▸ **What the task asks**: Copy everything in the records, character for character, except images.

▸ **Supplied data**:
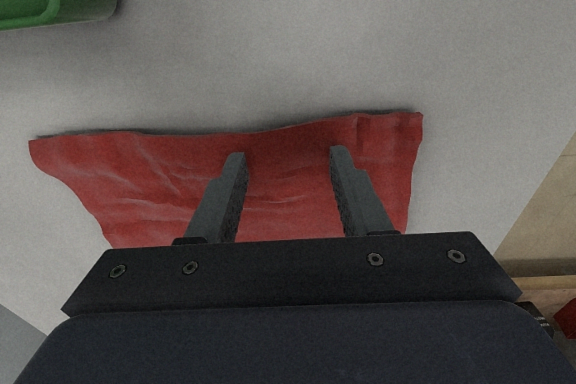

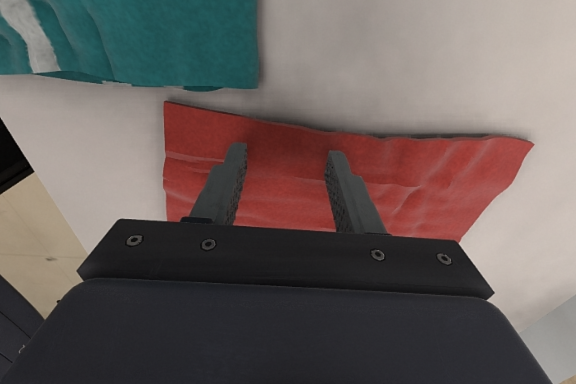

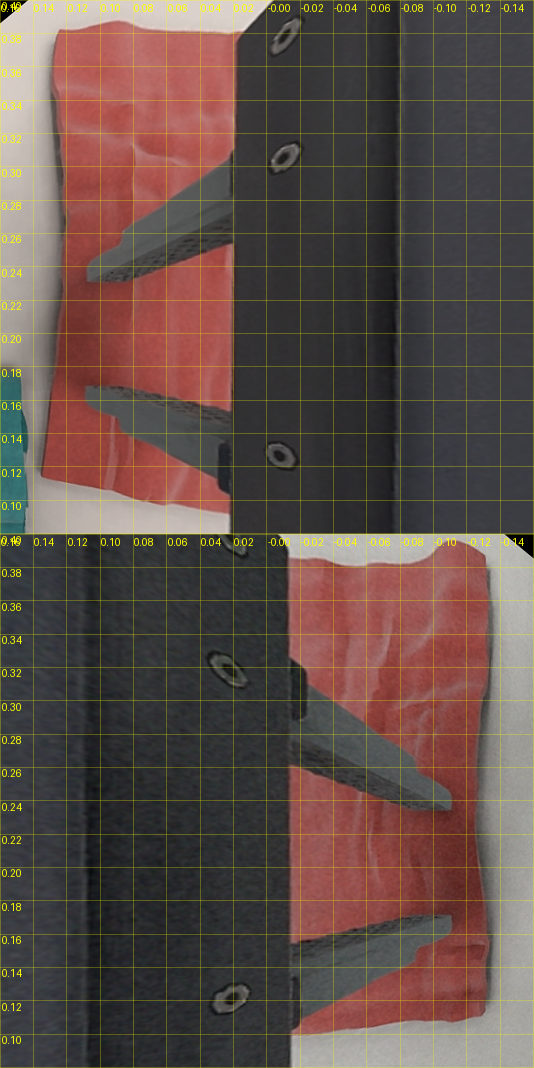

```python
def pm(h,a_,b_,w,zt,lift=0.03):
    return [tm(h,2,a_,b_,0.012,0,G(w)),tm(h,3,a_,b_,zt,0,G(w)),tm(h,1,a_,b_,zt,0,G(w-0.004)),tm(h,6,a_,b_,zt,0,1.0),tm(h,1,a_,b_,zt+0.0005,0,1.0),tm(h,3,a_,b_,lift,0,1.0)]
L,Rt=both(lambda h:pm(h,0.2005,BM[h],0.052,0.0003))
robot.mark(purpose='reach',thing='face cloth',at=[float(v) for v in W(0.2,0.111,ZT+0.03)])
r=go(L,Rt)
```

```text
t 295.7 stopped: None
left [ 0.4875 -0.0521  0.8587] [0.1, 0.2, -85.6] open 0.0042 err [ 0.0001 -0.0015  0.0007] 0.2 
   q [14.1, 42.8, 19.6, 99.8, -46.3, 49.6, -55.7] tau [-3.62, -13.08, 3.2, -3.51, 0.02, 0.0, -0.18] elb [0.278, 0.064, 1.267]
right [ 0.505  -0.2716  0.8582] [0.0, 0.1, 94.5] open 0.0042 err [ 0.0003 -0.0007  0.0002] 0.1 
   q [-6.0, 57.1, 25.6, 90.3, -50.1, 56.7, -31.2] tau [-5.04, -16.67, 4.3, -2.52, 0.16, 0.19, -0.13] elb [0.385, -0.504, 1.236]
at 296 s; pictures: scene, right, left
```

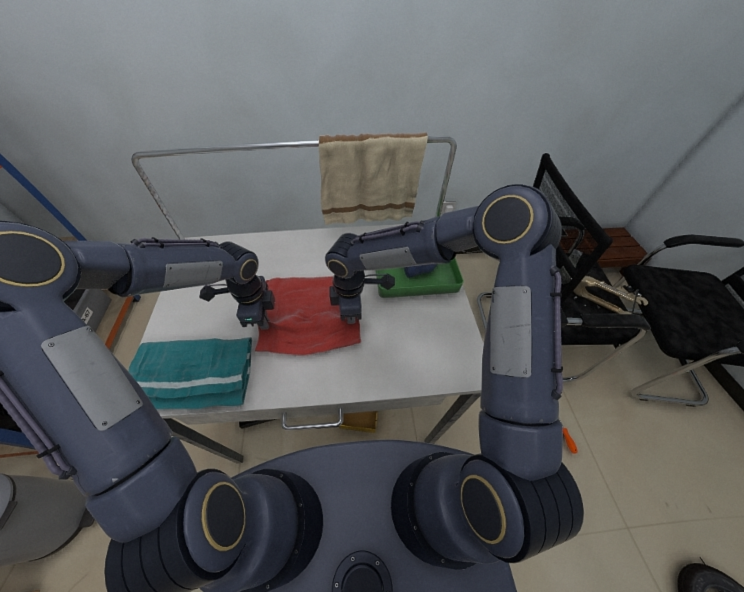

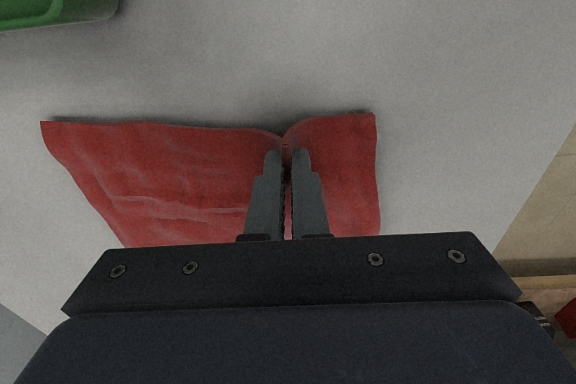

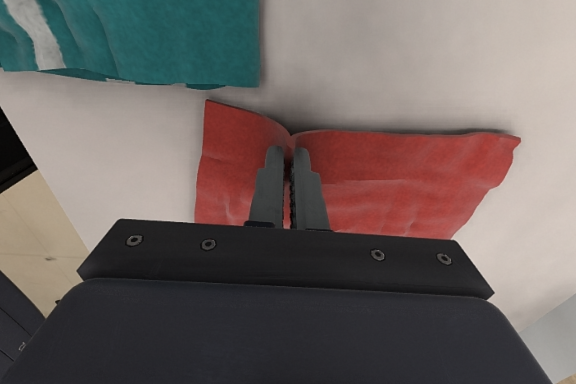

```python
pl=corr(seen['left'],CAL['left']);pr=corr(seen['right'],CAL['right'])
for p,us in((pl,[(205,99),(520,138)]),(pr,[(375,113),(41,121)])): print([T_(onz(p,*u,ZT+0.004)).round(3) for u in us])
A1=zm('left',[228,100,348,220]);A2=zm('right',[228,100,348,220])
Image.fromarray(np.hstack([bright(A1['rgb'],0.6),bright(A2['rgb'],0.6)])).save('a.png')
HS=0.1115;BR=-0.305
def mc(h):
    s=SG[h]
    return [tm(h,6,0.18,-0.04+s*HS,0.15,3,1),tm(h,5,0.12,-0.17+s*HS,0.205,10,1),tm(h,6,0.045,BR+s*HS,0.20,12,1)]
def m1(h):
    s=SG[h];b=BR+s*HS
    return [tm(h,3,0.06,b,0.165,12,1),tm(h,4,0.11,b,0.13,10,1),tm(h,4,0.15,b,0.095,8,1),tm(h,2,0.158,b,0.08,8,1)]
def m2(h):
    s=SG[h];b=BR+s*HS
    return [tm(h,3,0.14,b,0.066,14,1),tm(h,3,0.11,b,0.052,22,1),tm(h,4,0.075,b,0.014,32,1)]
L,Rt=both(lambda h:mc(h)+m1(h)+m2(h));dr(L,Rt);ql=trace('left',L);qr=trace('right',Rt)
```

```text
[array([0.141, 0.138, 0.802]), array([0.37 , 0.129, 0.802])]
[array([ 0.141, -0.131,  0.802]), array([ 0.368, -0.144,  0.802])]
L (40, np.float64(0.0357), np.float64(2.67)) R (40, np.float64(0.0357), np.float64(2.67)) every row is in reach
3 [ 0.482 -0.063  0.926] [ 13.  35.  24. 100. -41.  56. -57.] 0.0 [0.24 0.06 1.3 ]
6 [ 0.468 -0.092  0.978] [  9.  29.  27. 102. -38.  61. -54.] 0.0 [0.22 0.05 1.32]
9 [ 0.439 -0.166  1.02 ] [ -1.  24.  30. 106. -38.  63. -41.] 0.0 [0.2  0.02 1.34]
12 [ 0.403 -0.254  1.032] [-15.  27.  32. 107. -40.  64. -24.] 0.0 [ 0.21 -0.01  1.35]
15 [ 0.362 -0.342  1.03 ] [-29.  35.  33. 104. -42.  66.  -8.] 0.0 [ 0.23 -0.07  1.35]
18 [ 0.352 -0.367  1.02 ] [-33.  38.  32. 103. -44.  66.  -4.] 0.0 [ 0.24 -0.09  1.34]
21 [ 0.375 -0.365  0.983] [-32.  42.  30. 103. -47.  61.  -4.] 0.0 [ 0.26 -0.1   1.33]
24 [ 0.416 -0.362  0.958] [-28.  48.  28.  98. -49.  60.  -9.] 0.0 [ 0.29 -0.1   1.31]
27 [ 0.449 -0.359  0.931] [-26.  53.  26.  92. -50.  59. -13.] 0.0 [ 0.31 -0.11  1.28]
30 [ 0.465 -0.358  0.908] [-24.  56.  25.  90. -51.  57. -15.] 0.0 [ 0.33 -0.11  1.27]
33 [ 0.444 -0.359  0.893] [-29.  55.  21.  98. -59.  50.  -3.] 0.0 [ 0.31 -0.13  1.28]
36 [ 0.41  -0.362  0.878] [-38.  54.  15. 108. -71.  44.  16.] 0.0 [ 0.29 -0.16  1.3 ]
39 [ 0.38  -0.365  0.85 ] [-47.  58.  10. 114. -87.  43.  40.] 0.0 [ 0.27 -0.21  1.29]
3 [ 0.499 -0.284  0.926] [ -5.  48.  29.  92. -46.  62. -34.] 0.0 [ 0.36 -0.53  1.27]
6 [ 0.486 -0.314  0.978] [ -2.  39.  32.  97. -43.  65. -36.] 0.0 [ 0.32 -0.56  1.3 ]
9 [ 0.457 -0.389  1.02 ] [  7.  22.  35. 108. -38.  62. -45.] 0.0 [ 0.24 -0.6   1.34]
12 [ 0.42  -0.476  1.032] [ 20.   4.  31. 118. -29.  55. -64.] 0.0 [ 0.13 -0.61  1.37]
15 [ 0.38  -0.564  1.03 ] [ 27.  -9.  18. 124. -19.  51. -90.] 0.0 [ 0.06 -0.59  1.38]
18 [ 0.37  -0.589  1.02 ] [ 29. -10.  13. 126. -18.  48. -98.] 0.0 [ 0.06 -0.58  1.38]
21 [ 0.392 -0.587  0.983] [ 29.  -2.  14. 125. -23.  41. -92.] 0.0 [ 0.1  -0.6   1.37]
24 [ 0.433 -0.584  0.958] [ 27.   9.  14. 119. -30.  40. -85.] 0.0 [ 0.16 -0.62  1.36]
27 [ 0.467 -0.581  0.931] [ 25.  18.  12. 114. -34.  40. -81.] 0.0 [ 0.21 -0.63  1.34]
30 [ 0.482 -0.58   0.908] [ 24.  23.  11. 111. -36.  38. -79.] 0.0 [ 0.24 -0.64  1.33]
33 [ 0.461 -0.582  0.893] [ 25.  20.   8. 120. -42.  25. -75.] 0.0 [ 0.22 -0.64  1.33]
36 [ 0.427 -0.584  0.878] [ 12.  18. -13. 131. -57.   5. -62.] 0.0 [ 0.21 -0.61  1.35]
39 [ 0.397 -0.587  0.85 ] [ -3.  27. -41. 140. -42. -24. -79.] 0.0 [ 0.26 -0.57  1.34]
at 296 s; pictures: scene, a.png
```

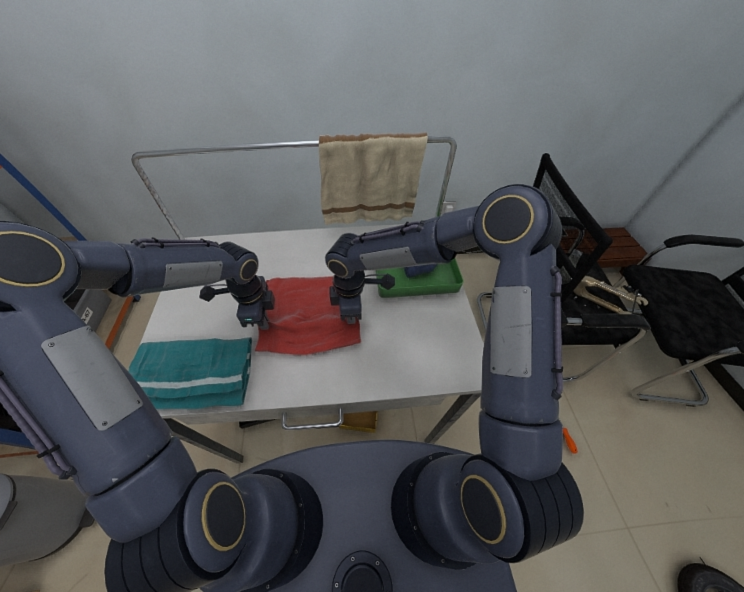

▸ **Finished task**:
```python
def pm(h,a_,b_,w,zt,lift=0.03):
    return [tm(h,2,a_,b_,0.012,0,G(w)),tm(h,3,a_,b_,zt,0,G(w)),tm(h,1,a_,b_,zt,0,G(w-0.004)),tm(h,6,a_,b_,zt,0,1.0),tm(h,1,a_,b_,zt+0.0005,0,1.0),tm(h,3,a_,b_,lift,0,1.0)]
L,Rt=both(lambda h:pm(h,0.2005,BM[h],0.052,0.0003))
robot.mark(purpose='reach',thing='face cloth',at=[float(v) for v in W(0.2,0.111,ZT+0.03)])
r=go(L,Rt)
```

```text
t 295.7 stopped: None
left [ 0.4875 -0.0521  0.8587] [0.1, 0.2, -85.6] open 0.0042 err [ 0.0001 -0.0015  0.0007] 0.2 
   q [14.1, 42.8, 19.6, 99.8, -46.3, 49.6, -55.7] tau [-3.62, -13.08, 3.2, -3.51, 0.02, 0.0, -0.18] elb [0.278, 0.064, 1.267]
right [ 0.505  -0.2716  0.8582] [0.0, 0.1, 94.5] open 0.0042 err [ 0.0003 -0.0007  0.0002] 0.1 
   q [-6.0, 57.1, 25.6, 90.3, -50.1, 56.7, -31.2] tau [-5.04, -16.67, 4.3, -2.52, 0.16, 0.19, -0.13] elb [0.385, -0.504, 1.236]
at 296 s; pictures: scene, right, left
```




```python
pl=corr(seen['left'],CAL['left']);pr=corr(seen['right'],CAL['right'])
for p,us in((pl,[(205,99),(520,138)]),(pr,[(375,113),(41,121)])): print([T_(onz(p,*u,ZT+0.004)).round(3) for u in us])
A1=zm('left',[228,100,348,220]);A2=zm('right',[228,100,348,220])
Image.fromarray(np.hstack([bright(A1['rgb'],0.6),bright(A2['rgb'],0.6)])).save('a.png')
HS=0.1115;BR=-0.305
def mc(h):
    s=SG[h]
    return [tm(h,6,0.18,-0.04+s*HS,0.15,3,1),tm(h,5,0.12,-0.17+s*HS,0.205,10,1),tm(h,6,0.045,BR+s*HS,0.20,12,1)]
def m1(h):
    s=SG[h];b=BR+s*HS
    return [tm(h,3,0.06,b,0.165,12,1),tm(h,4,0.11,b,0.13,10,1),tm(h,4,0.15,b,0.095,8,1),tm(h,2,0.158,b,0.08,8,1)]
def m2(h):
    s=SG[h];b=BR+s*HS
    return [tm(h,3,0.14,b,0.066,14,1),tm(h,3,0.11,b,0.052,22,1),tm(h,4,0.075,b,0.014,32,1)]
L,Rt=both(lambda h:mc(h)+m1(h)+m2(h));dr(L,Rt);ql=trace('left',L);qr=trace('right',Rt)
```

```text
[array([0.141, 0.138, 0.802]), array([0.37 , 0.129, 0.802])]
[array([ 0.141, -0.131,  0.802]), array([ 0.368, -0.144,  0.802])]
L (40, np.float64(0.0357), np.float64(2.67)) R (40, np.float64(0.0357), np.float64(2.67)) every row is in reach
3 [ 0.482 -0.063  0.926] [ 13.  35.  24. 100. -41.  56. -57.] 0.0 [0.24 0.06 1.3 ]
6 [ 0.468 -0.092  0.978] [  9.  29.  27. 102. -38.  61. -54.] 0.0 [0.22 0.05 1.32]
9 [ 0.439 -0.166  1.02 ] [ -1.  24.  30. 106. -38.  63. -41.] 0.0 [0.2  0.02 1.34]
12 [ 0.403 -0.254  1.032] [-15.  27.  32. 107. -40.  64. -24.] 0.0 [ 0.21 -0.01  1.35]
15 [ 0.362 -0.342  1.03 ] [-29.  35.  33. 104. -42.  66.  -8.] 0.0 [ 0.23 -0.07  1.35]
18 [ 0.352 -0.367  1.02 ] [-33.  38.  32. 103. -44.  66.  -4.] 0.0 [ 0.24 -0.09  1.34]
21 [ 0.375 -0.365  0.983] [-32.  42.  30. 103. -47.  61.  -4.] 0.0 [ 0.26 -0.1   1.33]
24 [ 0.416 -0.362  0.958] [-28.  48.  28.  98. -49.  60.  -9.] 0.0 [ 0.29 -0.1   1.31]
27 [ 0.449 -0.359  0.931] [-26.  53.  26.  92. -50.  59. -13.] 0.0 [ 0.31 -0.11  1.28]
30 [ 0.465 -0.358  0.908] [-24.  56.  25.  90. -51.  57. -15.] 0.0 [ 0.33 -0.11  1.27]
33 [ 0.444 -0.359  0.893] [-29.  55.  21.  98. -59.  50.  -3.] 0.0 [ 0.31 -0.13  1.28]
36 [ 0.41  -0.362  0.878] [-38.  54.  15. 108. -71.  44.  16.] 0.0 [ 0.29 -0.16  1.3 ]
39 [ 0.38  -0.365  0.85 ] [-47.  58.  10. 114. -87.  43.  40.] 0.0 [ 0.27 -0.21  1.29]
3 [ 0.499 -0.284  0.926] [ -5.  48.  29.  92. -46.  62. -34.] 0.0 [ 0.36 -0.53  1.27]
6 [ 0.486 -0.314  0.978] [ -2.  39.  32.  97. -43.  65. -36.] 0.0 [ 0.32 -0.56  1.3 ]
9 [ 0.457 -0.389  1.02 ] [  7.  22.  35. 108. -38.  62. -45.] 0.0 [ 0.24 -0.6   1.34]
12 [ 0.42  -0.476  1.032] [ 20.   4.  31. 118. -29.  55. -64.] 0.0 [ 0.13 -0.61  1.37]
15 [ 0.38  -0.564  1.03 ] [ 27.  -9.  18. 124. -19.  51. -90.] 0.0 [ 0.06 -0.59  1.38]
18 [ 0.37  -0.589  1.02 ] [ 29. -10.  13. 126. -18.  48. -98.] 0.0 [ 0.06 -0.58  1.38]
21 [ 0.392 -0.587  0.983] [ 29.  -2.  14. 125. -23.  41. -92.] 0.0 [ 0.1  -0.6   1.37]
24 [ 0.433 -0.584  0.958] [ 27.   9.  14. 119. -30.  40. -85.] 0.0 [ 0.16 -0.62  1.36]
27 [ 0.467 -0.581  0.931] [ 25.  18.  12. 114. -34.  40. -81.] 0.0 [ 0.21 -0.63  1.34]
30 [ 0.482 -0.58   0.908] [ 24.  23.  11. 111. -36.  38. -79.] 0.0 [ 0.24 -0.64  1.33]
33 [ 0.461 -0.582  0.893] [ 25.  20.   8. 120. -42.  25. -75.] 0.0 [ 0.22 -0.64  1.33]
36 [ 0.427 -0.584  0.878] [ 12.  18. -13. 131. -57.   5. -62.] 0.0 [ 0.21 -0.61  1.35]
39 [ 0.397 -0.587  0.85 ] [ -3.  27. -41. 140. -42. -24. -79.] 0.0 [ 0.26 -0.57  1.34]
at 296 s; pictures: scene, a.png
```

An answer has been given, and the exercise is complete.